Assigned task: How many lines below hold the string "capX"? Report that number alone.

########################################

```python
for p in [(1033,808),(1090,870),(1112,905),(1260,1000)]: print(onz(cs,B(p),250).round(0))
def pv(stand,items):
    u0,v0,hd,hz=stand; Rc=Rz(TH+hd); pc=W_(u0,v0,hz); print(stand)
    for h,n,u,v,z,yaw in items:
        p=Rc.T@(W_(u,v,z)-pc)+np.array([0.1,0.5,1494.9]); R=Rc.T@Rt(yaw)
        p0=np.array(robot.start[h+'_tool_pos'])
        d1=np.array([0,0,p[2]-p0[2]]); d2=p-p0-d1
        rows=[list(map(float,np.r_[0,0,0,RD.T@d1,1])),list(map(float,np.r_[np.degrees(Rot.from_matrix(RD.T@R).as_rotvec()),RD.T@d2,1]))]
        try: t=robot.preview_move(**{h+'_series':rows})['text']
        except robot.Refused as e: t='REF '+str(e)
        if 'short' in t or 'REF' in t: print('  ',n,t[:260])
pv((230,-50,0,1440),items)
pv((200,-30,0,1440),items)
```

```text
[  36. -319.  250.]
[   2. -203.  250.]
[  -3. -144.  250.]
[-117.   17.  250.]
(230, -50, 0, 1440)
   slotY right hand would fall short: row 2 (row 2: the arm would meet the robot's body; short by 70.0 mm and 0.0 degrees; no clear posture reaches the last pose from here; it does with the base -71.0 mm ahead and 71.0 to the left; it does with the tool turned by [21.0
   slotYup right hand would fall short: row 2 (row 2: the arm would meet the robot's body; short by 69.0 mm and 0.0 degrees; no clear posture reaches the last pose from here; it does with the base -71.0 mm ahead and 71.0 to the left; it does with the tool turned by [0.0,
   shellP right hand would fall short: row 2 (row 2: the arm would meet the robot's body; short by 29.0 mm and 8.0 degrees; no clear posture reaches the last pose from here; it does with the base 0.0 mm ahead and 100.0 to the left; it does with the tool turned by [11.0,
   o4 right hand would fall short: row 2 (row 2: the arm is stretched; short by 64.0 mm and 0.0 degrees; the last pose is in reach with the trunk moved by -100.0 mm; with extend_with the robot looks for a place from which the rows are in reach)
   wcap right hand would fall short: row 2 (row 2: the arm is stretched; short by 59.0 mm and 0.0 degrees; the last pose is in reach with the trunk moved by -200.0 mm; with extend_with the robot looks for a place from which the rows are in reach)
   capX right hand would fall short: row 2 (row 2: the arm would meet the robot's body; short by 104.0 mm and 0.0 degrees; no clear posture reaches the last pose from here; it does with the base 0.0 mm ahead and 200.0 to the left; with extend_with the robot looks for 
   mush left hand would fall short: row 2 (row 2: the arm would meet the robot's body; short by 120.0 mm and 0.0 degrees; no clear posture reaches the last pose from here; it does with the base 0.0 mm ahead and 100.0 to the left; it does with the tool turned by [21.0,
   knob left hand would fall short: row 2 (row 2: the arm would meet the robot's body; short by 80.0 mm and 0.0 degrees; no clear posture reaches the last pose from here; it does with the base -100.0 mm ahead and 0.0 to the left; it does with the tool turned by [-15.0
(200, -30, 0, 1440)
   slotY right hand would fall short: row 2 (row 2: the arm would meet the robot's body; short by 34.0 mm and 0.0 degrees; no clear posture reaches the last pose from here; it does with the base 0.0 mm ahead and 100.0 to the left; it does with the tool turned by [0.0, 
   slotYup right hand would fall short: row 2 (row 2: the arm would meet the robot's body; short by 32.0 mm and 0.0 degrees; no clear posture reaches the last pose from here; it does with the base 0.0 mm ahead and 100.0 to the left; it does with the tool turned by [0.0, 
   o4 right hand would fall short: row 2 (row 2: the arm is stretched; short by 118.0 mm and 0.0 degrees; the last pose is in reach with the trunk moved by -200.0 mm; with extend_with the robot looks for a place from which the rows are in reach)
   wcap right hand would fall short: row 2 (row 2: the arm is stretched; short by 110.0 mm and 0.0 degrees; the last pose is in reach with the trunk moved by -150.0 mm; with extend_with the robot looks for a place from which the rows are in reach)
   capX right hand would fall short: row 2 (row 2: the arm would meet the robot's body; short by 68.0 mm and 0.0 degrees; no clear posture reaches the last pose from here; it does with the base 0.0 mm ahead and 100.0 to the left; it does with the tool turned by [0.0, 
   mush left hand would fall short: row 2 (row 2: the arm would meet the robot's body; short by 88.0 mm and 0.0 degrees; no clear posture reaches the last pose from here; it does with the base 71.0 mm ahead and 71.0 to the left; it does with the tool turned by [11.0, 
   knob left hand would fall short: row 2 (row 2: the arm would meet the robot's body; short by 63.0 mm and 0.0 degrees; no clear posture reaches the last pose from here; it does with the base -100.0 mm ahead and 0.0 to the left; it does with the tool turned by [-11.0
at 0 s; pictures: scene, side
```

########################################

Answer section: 2